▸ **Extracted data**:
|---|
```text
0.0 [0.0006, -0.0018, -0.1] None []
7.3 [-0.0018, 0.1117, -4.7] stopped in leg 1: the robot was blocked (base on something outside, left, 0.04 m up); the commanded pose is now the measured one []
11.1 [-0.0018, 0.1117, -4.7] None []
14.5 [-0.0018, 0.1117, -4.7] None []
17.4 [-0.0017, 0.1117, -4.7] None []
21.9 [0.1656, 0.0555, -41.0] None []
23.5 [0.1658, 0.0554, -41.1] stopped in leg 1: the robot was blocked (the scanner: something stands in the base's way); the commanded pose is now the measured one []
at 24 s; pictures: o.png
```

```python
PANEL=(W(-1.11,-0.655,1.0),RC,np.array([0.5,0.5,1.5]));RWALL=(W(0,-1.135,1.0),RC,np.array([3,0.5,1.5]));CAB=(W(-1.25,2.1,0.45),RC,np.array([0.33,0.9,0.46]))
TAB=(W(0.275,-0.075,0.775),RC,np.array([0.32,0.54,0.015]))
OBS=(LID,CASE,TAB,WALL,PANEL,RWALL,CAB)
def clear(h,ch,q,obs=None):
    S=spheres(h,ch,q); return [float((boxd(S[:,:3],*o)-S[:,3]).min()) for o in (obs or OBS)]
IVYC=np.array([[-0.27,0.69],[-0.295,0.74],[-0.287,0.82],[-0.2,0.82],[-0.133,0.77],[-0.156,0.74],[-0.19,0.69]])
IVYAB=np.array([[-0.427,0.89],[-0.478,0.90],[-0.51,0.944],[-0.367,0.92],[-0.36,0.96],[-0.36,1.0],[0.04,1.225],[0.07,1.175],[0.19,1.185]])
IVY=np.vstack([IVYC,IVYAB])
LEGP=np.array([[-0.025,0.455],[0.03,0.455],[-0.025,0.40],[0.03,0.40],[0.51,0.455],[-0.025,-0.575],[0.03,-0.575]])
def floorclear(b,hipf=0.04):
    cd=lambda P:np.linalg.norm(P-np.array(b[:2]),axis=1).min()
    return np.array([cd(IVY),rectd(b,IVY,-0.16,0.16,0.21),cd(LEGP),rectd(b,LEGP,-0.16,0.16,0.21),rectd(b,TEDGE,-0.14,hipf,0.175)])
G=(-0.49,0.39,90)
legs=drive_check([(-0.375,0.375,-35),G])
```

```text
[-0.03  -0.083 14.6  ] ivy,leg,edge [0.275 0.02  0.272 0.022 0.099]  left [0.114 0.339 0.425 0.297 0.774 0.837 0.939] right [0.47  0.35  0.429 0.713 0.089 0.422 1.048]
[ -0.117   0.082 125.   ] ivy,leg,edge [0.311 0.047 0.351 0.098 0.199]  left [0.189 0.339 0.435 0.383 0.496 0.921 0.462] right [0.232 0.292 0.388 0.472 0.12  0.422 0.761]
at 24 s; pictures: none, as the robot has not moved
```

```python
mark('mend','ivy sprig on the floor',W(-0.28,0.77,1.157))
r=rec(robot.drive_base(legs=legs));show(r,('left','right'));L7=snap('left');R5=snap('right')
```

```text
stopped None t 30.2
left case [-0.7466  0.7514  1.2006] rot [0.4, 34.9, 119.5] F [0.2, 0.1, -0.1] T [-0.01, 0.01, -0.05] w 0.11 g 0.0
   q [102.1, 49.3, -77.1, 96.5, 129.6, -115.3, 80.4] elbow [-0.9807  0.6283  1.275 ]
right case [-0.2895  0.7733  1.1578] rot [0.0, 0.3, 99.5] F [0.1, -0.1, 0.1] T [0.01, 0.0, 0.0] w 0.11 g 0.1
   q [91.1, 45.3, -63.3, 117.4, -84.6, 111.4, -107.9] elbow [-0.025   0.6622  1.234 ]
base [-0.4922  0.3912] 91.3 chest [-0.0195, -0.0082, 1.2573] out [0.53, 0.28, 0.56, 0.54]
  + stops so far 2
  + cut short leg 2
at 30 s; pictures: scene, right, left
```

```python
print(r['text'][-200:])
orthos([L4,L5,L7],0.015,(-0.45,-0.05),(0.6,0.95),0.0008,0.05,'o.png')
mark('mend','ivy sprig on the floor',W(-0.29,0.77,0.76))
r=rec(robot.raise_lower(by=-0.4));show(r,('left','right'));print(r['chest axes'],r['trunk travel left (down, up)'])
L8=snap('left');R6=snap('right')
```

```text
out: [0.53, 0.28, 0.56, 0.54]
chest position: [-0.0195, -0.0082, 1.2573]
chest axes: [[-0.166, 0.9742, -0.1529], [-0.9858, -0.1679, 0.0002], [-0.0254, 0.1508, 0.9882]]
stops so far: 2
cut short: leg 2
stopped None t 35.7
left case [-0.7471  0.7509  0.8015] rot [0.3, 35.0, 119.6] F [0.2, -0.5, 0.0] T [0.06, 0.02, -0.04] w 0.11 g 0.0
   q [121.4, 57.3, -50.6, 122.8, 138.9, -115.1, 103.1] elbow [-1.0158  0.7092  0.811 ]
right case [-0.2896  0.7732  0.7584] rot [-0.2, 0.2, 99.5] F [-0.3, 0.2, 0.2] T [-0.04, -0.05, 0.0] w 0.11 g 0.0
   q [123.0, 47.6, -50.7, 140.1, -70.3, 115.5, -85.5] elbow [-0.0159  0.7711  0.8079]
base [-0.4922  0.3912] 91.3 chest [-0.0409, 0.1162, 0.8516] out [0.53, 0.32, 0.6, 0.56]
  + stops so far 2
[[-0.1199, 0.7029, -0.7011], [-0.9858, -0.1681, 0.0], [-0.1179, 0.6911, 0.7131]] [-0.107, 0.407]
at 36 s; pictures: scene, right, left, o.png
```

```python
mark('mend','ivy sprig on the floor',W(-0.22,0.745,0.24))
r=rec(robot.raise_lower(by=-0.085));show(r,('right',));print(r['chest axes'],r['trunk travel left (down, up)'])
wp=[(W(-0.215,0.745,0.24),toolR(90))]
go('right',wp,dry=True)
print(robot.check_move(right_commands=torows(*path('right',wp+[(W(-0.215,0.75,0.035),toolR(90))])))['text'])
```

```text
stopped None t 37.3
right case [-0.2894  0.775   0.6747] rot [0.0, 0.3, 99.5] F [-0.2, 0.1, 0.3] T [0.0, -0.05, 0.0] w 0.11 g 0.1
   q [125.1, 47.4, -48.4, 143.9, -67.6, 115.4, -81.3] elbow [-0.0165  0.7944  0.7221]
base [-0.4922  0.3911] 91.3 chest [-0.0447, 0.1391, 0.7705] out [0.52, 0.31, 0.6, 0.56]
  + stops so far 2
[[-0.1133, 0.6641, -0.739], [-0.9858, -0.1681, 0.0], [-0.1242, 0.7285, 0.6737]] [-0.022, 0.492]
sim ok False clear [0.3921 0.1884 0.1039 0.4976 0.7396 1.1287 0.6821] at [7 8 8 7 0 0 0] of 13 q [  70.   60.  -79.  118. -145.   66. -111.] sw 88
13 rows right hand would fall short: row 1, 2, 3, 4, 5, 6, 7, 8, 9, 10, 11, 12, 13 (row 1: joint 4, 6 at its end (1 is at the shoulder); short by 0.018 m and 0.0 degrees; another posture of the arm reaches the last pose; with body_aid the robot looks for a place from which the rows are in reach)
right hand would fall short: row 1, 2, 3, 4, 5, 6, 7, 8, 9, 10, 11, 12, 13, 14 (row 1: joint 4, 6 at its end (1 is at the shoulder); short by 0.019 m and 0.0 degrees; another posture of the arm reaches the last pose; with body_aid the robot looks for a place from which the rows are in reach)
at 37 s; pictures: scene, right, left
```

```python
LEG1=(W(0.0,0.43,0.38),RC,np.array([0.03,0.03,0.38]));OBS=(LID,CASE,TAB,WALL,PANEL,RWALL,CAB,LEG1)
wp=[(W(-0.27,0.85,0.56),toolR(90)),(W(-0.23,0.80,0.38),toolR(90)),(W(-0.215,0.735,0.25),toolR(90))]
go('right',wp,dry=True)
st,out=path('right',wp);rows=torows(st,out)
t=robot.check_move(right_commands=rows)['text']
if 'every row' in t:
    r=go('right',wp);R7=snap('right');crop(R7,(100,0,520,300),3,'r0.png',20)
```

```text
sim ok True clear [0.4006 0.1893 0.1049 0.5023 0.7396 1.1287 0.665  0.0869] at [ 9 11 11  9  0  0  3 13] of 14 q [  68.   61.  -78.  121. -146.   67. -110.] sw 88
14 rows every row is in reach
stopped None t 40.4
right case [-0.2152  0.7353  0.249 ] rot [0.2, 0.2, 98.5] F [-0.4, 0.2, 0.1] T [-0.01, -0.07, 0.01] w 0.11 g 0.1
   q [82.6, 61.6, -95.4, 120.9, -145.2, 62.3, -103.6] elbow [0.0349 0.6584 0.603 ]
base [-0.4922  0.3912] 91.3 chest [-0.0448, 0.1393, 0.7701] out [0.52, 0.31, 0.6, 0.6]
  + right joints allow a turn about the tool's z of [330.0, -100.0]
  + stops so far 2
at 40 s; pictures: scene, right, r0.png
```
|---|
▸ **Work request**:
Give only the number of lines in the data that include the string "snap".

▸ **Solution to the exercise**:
3